Read The Bedroom Secrets of the Master Chefs Online
Authors: Irvine Welsh
— Anyway, carry on at your convenience, the Master Chef said briskly, — or should I say our convenience, he added, looking over at two kitchen porters who were standing by a trolley, — BECAUSE THAT’S WHAT THIS FUCKING TOILET IS LIKE! GENTLEMEN! PLEASE!
The two men scrambled into action while Kibby, going diligently through his checklist, observed the full bins, the boxes
of stock and produce piled up in the gangways. The kitchen was so hot now: a sapping, baking heat, blasting out from the ovens. No matter how often you experienced it, you were always forceably reminded that nothing prepared a visitor for the temperature and bustle of a busy restaurant kitchen. It was that extreme heat that made working in a kitchen one of the hardest jobs around. And the bodies, anonymous in their overalls: moving around like ants, shouting instructions at each other. The first orders were in, the big party outside, from the nearby Scottish Parliament, had taken their places for lunch.
Suddenly Kibby felt strong fingers grappling him in an almost shocking intimacy. De Fretais had his hands around the young officer’s waist. He commenced pulling him into corners and across walkways in a crazed, violent dance, as the cooks brought their stuff together and waiters passed to pick up orders; jostling him with rib-bruising power across the floor in a flimsy guise of benevolence.
And throughout this harassment, Brian Kibby was trying to look out for the signs, attempting to do his job.
To thine own self be true.
I DID A
stupid thing at the Housing Department party. It was normal office party stuff: a big, open-plan gaff, dealing with rent, housing benefits and the like, tons of booze flying around, amateur drinkers throwing up, people vanishing into storerooms for stolen moments of soon-to-be-regretted carnal lust.
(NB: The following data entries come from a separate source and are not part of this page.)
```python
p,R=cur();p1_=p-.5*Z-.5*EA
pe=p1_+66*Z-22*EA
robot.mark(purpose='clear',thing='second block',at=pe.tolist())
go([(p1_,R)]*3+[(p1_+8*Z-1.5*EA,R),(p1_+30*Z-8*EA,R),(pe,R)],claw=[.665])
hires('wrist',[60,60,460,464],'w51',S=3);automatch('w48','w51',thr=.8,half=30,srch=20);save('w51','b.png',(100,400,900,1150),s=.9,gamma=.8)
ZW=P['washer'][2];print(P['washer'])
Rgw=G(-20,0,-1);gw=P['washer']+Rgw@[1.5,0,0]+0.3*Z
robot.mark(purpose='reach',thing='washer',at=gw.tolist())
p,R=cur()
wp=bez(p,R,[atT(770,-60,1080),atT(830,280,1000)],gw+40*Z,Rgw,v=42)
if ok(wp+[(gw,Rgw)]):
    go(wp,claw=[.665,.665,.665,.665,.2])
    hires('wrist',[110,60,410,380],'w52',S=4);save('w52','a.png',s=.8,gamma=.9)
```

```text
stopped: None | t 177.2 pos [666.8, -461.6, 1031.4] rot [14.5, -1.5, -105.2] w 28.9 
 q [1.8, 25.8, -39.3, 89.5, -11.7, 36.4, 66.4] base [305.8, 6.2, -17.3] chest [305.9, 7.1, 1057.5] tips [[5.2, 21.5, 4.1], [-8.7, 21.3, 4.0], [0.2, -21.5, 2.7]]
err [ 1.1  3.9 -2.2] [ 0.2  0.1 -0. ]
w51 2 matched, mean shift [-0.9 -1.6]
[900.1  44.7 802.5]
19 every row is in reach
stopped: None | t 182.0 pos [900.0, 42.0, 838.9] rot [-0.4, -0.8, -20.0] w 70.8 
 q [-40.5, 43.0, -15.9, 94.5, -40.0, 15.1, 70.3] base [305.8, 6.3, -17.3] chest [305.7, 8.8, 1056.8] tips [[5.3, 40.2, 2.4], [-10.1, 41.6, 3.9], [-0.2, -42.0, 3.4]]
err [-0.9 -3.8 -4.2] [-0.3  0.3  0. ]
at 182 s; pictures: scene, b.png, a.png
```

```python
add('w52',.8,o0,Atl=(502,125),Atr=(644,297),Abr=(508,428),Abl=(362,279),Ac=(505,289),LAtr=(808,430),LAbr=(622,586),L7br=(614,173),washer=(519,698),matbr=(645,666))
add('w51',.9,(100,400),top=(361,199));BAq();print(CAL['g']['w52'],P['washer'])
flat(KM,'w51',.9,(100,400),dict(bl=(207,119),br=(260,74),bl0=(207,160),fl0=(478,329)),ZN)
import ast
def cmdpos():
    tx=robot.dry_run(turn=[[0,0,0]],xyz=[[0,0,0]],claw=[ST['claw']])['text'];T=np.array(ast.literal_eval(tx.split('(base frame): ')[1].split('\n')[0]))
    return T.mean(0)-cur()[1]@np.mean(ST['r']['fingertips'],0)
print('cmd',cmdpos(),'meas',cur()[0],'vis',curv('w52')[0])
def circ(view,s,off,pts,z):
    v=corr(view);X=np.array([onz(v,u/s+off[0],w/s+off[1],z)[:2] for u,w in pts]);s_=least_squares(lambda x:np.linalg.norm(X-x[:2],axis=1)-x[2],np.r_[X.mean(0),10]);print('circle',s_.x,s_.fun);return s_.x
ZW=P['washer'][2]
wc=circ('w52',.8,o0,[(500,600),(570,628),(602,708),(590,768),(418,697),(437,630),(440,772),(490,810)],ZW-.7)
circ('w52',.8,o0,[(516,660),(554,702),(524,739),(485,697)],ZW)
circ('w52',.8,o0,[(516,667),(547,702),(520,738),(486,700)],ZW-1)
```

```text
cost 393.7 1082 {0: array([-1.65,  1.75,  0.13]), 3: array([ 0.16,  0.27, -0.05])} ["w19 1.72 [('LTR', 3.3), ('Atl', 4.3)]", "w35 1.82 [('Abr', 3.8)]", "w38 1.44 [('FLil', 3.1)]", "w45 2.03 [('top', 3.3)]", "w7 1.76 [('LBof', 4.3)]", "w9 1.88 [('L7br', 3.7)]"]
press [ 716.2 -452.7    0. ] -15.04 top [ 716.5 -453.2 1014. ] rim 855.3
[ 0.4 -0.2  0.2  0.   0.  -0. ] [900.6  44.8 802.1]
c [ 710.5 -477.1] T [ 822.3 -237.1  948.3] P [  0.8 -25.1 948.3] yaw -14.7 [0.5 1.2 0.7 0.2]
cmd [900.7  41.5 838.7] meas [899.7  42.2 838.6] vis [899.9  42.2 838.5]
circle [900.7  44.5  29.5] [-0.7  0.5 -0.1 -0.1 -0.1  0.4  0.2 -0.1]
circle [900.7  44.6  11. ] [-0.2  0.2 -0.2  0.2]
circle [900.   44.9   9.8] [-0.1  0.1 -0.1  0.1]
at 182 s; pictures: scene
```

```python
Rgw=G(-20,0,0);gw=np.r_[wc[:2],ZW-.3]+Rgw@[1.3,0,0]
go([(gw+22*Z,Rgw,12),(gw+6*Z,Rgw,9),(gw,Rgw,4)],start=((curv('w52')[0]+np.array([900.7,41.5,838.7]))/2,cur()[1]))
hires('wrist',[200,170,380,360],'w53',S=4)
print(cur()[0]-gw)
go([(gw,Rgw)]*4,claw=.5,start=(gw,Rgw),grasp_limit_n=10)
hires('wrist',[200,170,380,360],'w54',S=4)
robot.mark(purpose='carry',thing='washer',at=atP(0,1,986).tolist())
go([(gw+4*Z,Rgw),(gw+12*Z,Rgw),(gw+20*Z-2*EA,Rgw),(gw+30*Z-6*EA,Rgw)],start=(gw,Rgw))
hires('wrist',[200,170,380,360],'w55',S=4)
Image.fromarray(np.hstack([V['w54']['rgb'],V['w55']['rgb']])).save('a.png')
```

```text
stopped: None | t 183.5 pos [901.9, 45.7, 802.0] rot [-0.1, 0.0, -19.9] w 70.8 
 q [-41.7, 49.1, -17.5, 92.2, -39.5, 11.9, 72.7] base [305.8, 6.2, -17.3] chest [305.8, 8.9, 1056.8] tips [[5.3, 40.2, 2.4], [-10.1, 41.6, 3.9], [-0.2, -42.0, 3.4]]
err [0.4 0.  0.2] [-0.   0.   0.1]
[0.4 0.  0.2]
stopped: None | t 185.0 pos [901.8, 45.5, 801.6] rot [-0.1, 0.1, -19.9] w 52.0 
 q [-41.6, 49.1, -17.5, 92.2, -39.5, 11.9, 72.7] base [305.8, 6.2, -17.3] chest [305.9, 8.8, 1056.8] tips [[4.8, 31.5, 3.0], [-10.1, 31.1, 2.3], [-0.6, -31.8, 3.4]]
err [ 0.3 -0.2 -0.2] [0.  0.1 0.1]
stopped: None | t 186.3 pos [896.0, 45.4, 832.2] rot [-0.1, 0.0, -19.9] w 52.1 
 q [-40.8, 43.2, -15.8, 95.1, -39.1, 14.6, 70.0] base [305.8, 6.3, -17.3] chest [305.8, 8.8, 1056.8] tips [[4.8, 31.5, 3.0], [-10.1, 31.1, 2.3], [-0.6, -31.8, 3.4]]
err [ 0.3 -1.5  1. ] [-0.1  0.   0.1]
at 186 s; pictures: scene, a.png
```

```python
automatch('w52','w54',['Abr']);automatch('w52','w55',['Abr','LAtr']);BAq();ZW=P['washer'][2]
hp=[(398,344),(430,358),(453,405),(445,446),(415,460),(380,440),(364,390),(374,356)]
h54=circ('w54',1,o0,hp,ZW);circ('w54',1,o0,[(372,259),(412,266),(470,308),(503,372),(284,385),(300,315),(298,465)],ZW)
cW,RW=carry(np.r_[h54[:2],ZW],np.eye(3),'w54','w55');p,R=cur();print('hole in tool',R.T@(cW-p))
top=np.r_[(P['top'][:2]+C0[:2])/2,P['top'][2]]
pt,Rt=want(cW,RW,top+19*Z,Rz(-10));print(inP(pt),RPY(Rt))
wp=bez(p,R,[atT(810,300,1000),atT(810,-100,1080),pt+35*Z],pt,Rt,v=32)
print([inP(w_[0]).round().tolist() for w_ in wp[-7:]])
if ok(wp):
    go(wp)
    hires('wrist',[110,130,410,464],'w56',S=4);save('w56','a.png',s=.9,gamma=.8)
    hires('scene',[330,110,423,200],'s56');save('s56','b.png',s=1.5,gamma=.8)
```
I was talking to Shannon, getting a bit maudlin about life, and she was too, me mentioning Kay, her Kevin. Then some drunken lassie stuck some mistletoe over our heads. A peck became a snog, which lasted all night as we held on to each other like orphaned baby monkeys, whose worlds were crumbling around them. Mine certainly was and it seemed that she was in the same boat.
The next day I went up to Samuel’s in St James’s Centre and bought a diamond engagement ring. It cost nearly four hundred quid. I took Kay to the Derby match at Tynecastle, and we saw the bells in at her mother’s. I took it easy on the drink – not much option in that house. All the pictures of Kay, everywhere; a wee lassie in ballerina costume, a high-kicking
Guys and Dolls
amateur production teenager, her first real job in some experimental dance troupe. I darkly saw in the fussing of the aunties, uncles and gran, and her taking it as her effortless lot in life, just how all the lassies in her school must have secretly hated her. That slender, toned body, shiny hair and perfect white teeth, her boundless, enthusiastic smiles, the can-do attitude; all the things I loved simply because she gave them to me. And I will marry this girl.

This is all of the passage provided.